Appliances can be switched at the appliance, as seen earlier, but also from the switchboard. This Sonoff unit fits in your switchboard (or a sub-board) and can control up to four circuits individually. The app can control it just like appliance-level Sonoff units.

Other features

Depending on the product, there are a number of other bells and whistles that may come with the system. Some of the potential extras include:

  • Notifications and warnings about the home energy system, e.g. if you’re using significantly more energy than usual or if there is a dangerous ground fault in a solar PV system
  • Integration with home security systems, electric vehicle charging systems, etc
  • Solar or battery sizing recommendations, for homes that don’t already have them.

How does it connect?

One other thing to keep in mind when choosing a monitoring or management system is how it connects to the internet to enable it to log data and be controlled remotely. The two most common ways are standard wi-fi and GSM/mobile phone.
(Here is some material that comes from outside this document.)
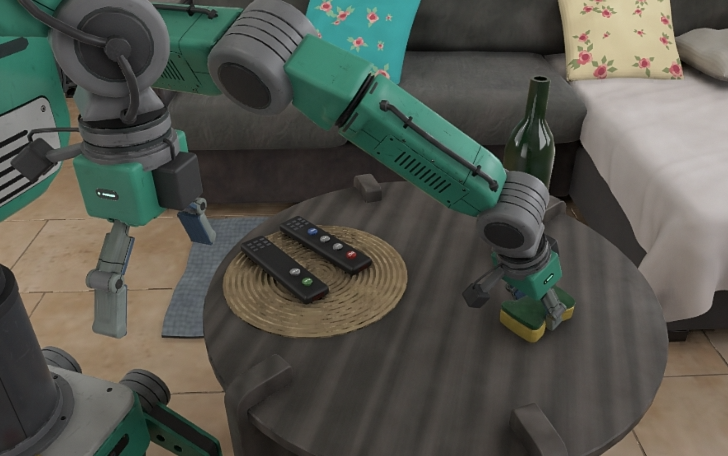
Wi-fi is a popular option because it is ubiquitous in modern homes so likely comes at no additional cost. However, wi-fi connections can be unreliable and troublesome to reestablish in the event of an outage. Wi-fi connections are also less secure than GSM connections, which may raise privacy and safety concerns.

Monitoring/management systems that use GSM connections are generally more reliable and more secure than wi-fi. However, they may come at an additional monthly cost. Be sure to check the specifications of the units you’re considering as well as the terms of sale to know what you’ll be committed to before you make your decision.

About the author
James Martin is communications manager at Solar Choice, a company that provides comparison quotes on solar and battery systems. They maintain a table of home energy management systems at www.solarchoice.net.au/blog/HEMS.
List of energy monitoring systems

This list is not exhaustive, but gives you a starting point when looking for a system.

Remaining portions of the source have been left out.